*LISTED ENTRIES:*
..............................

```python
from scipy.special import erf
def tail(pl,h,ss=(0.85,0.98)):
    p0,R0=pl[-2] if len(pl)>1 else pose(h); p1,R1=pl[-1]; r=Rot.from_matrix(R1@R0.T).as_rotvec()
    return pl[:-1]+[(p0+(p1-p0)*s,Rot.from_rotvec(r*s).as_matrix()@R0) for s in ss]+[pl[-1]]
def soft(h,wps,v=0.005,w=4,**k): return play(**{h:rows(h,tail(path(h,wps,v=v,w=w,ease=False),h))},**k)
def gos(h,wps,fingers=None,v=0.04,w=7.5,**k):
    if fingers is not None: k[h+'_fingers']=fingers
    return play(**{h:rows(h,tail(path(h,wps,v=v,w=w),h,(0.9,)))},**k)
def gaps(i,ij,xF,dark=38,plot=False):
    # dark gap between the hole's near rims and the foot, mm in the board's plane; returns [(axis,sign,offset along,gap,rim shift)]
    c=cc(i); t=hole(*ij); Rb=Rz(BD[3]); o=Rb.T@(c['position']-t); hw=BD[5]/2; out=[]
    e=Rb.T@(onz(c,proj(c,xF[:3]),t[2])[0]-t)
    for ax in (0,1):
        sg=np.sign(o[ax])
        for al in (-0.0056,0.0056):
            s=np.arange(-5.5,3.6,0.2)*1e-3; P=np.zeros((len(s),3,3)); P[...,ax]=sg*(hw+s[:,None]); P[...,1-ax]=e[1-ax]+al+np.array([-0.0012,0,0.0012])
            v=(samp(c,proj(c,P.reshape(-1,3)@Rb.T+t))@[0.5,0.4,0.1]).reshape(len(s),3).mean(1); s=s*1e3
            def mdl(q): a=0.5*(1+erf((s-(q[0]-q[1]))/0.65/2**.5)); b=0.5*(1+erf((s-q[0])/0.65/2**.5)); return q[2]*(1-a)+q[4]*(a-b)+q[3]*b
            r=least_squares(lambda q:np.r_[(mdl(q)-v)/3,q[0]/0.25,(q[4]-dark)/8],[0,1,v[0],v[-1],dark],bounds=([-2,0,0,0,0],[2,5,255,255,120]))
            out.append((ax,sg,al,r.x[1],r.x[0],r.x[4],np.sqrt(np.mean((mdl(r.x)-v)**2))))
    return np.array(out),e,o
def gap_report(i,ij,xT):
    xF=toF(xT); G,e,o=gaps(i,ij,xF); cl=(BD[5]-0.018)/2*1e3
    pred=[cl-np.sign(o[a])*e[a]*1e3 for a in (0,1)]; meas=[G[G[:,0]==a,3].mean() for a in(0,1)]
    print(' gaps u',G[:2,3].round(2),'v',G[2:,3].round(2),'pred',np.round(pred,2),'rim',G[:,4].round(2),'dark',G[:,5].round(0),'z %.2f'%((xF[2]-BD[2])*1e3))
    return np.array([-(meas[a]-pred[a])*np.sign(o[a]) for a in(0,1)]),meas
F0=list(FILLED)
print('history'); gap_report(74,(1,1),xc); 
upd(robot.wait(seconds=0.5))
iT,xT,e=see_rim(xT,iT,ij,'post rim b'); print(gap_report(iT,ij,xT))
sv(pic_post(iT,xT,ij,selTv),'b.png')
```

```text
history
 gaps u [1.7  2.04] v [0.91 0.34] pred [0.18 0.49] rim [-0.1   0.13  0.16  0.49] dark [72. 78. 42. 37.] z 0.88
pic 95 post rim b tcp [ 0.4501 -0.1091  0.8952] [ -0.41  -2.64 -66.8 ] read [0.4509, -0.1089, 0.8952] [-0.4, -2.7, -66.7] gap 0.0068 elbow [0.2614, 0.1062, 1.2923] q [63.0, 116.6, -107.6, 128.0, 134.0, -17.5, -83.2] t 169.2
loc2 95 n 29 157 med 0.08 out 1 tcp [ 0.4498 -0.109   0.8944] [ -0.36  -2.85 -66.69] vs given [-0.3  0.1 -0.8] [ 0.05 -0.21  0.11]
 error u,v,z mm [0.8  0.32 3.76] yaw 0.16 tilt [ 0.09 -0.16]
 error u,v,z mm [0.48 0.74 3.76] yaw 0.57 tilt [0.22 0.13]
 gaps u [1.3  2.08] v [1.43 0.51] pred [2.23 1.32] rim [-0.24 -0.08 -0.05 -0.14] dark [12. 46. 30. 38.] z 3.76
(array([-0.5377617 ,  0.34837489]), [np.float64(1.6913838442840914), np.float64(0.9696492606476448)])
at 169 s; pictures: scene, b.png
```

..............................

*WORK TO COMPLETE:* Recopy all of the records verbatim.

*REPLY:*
```python
from scipy.special import erf
def tail(pl,h,ss=(0.85,0.98)):
    p0,R0=pl[-2] if len(pl)>1 else pose(h); p1,R1=pl[-1]; r=Rot.from_matrix(R1@R0.T).as_rotvec()
    return pl[:-1]+[(p0+(p1-p0)*s,Rot.from_rotvec(r*s).as_matrix()@R0) for s in ss]+[pl[-1]]
def soft(h,wps,v=0.005,w=4,**k): return play(**{h:rows(h,tail(path(h,wps,v=v,w=w,ease=False),h))},**k)
def gos(h,wps,fingers=None,v=0.04,w=7.5,**k):
    if fingers is not None: k[h+'_fingers']=fingers
    return play(**{h:rows(h,tail(path(h,wps,v=v,w=w),h,(0.9,)))},**k)
def gaps(i,ij,xF,dark=38,plot=False):
    # dark gap between the hole's near rims and the foot, mm in the board's plane; returns [(axis,sign,offset along,gap,rim shift)]
    c=cc(i); t=hole(*ij); Rb=Rz(BD[3]); o=Rb.T@(c['position']-t); hw=BD[5]/2; out=[]
    e=Rb.T@(onz(c,proj(c,xF[:3]),t[2])[0]-t)
    for ax in (0,1):
        sg=np.sign(o[ax])
        for al in (-0.0056,0.0056):
            s=np.arange(-5.5,3.6,0.2)*1e-3; P=np.zeros((len(s),3,3)); P[...,ax]=sg*(hw+s[:,None]); P[...,1-ax]=e[1-ax]+al+np.array([-0.0012,0,0.0012])
            v=(samp(c,proj(c,P.reshape(-1,3)@Rb.T+t))@[0.5,0.4,0.1]).reshape(len(s),3).mean(1); s=s*1e3
            def mdl(q): a=0.5*(1+erf((s-(q[0]-q[1]))/0.65/2**.5)); b=0.5*(1+erf((s-q[0])/0.65/2**.5)); return q[2]*(1-a)+q[4]*(a-b)+q[3]*b
            r=least_squares(lambda q:np.r_[(mdl(q)-v)/3,q[0]/0.25,(q[4]-dark)/8],[0,1,v[0],v[-1],dark],bounds=([-2,0,0,0,0],[2,5,255,255,120]))
            out.append((ax,sg,al,r.x[1],r.x[0],r.x[4],np.sqrt(np.mean((mdl(r.x)-v)**2))))
    return np.array(out),e,o
def gap_report(i,ij,xT):
    xF=toF(xT); G,e,o=gaps(i,ij,xF); cl=(BD[5]-0.018)/2*1e3
    pred=[cl-np.sign(o[a])*e[a]*1e3 for a in (0,1)]; meas=[G[G[:,0]==a,3].mean() for a in(0,1)]
    print(' gaps u',G[:2,3].round(2),'v',G[2:,3].round(2),'pred',np.round(pred,2),'rim',G[:,4].round(2),'dark',G[:,5].round(0),'z %.2f'%((xF[2]-BD[2])*1e3))
    return np.array([-(meas[a]-pred[a])*np.sign(o[a]) for a in(0,1)]),meas
F0=list(FILLED)
print('history'); gap_report(74,(1,1),xc); 
upd(robot.wait(seconds=0.5))
iT,xT,e=see_rim(xT,iT,ij,'post rim b'); print(gap_report(iT,ij,xT))
sv(pic_post(iT,xT,ij,selTv),'b.png')
```

```text
history
 gaps u [1.7  2.04] v [0.91 0.34] pred [0.18 0.49] rim [-0.1   0.13  0.16  0.49] dark [72. 78. 42. 37.] z 0.88
pic 95 post rim b tcp [ 0.4501 -0.1091  0.8952] [ -0.41  -2.64 -66.8 ] read [0.4509, -0.1089, 0.8952] [-0.4, -2.7, -66.7] gap 0.0068 elbow [0.2614, 0.1062, 1.2923] q [63.0, 116.6, -107.6, 128.0, 134.0, -17.5, -83.2] t 169.2
loc2 95 n 29 157 med 0.08 out 1 tcp [ 0.4498 -0.109   0.8944] [ -0.36  -2.85 -66.69] vs given [-0.3  0.1 -0.8] [ 0.05 -0.21  0.11]
 error u,v,z mm [0.8  0.32 3.76] yaw 0.16 tilt [ 0.09 -0.16]
 error u,v,z mm [0.48 0.74 3.76] yaw 0.57 tilt [0.22 0.13]
 gaps u [1.3  2.08] v [1.43 0.51] pred [2.23 1.32] rim [-0.24 -0.08 -0.05 -0.14] dark [12. 46. 30. 38.] z 3.76
(array([-0.5377617 ,  0.34837489]), [np.float64(1.6913838442840914), np.float64(0.9696492606476448)])
at 169 s; pictures: scene, b.png
```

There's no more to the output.